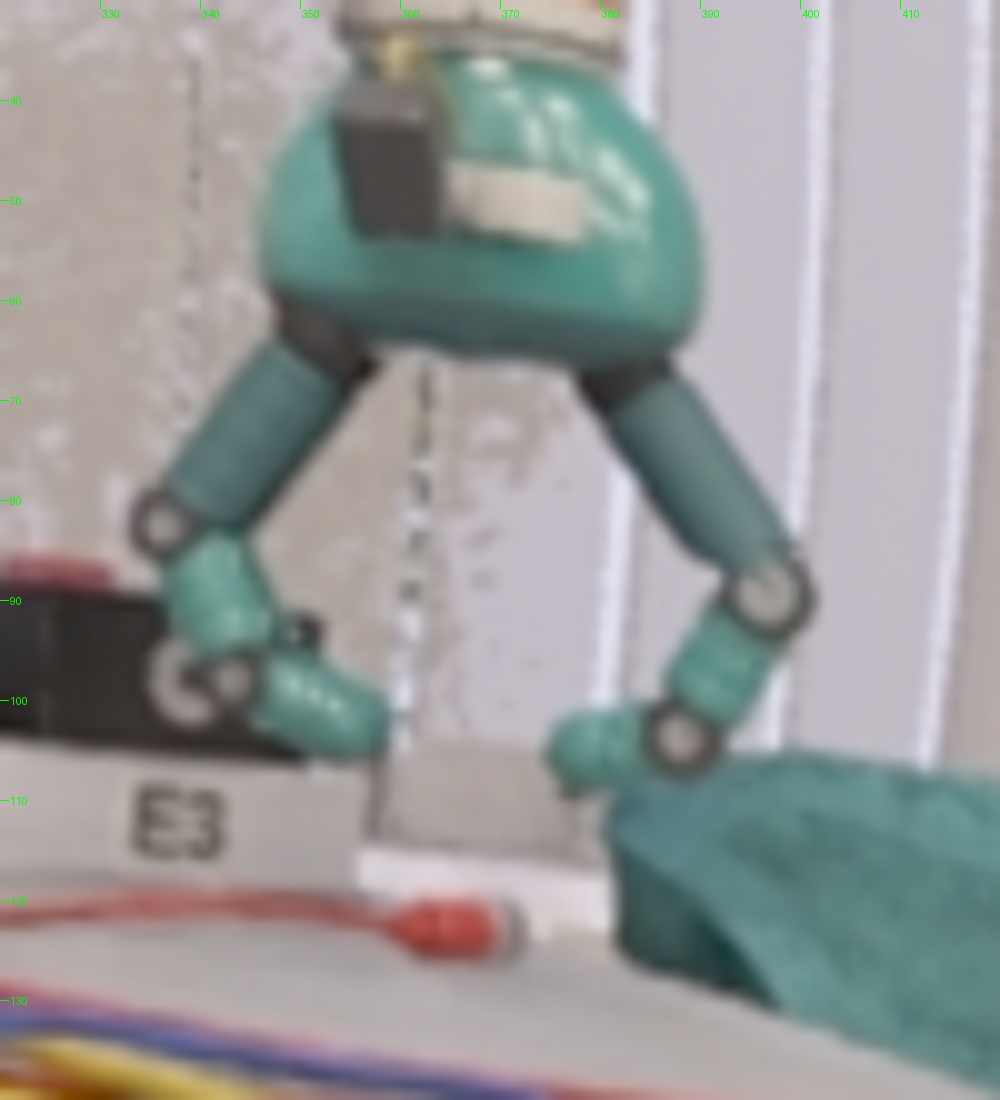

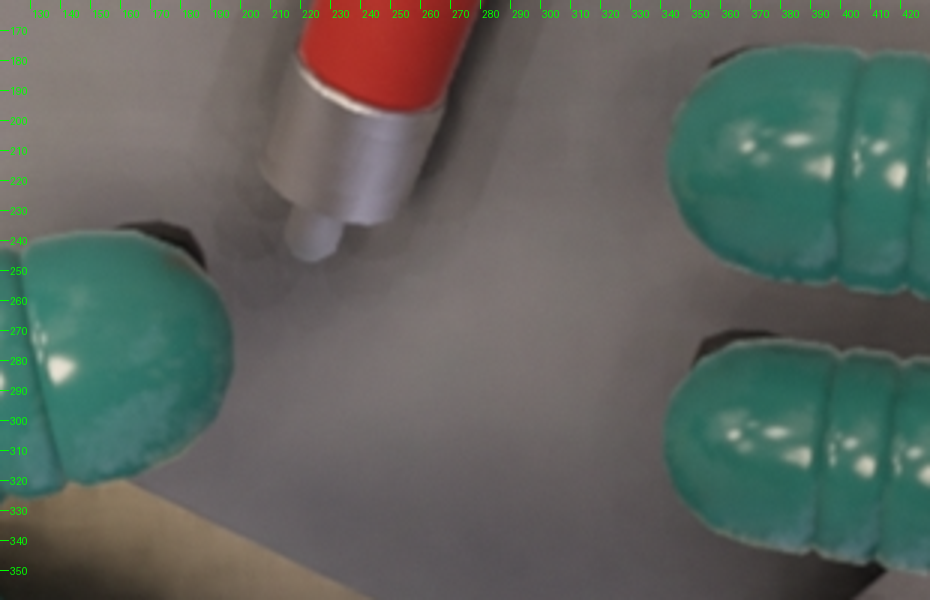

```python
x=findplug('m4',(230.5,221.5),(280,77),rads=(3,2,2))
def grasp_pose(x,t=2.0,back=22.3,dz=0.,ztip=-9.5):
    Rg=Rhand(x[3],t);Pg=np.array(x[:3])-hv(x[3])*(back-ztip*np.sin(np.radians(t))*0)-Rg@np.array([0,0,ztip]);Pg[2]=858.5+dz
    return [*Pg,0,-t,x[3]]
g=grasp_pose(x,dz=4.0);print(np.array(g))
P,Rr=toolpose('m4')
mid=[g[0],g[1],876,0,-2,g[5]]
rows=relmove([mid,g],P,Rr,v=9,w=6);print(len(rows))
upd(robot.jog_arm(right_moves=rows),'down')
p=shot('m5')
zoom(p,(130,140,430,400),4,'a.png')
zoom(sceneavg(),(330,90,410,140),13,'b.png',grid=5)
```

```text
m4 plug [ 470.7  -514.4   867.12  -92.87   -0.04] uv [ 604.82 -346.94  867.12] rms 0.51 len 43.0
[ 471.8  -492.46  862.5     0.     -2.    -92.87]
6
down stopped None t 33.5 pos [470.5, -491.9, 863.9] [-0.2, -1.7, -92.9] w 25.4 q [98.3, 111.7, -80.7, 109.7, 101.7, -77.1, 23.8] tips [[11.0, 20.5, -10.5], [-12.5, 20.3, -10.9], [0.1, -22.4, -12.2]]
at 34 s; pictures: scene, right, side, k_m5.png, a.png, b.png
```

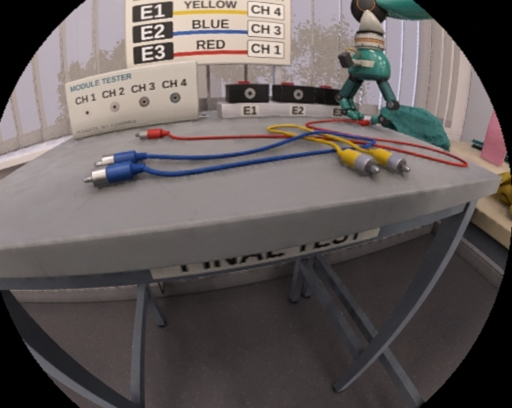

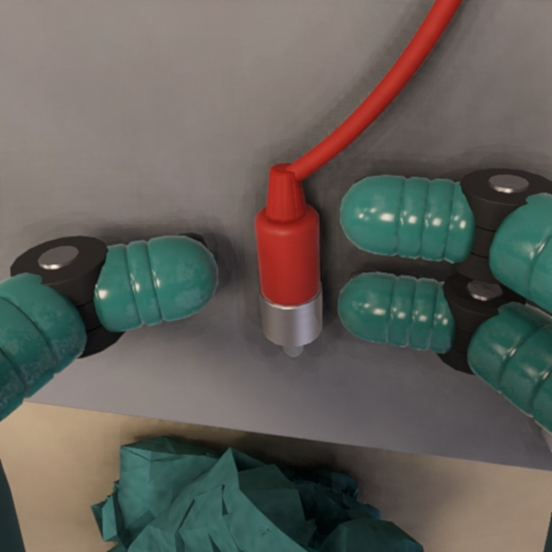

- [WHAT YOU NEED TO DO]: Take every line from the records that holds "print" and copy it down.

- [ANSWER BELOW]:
g=grasp_pose(x,dz=4.0);print(np.array(g))
rows=relmove([mid,g],P,Rr,v=9,w=6);print(len(rows))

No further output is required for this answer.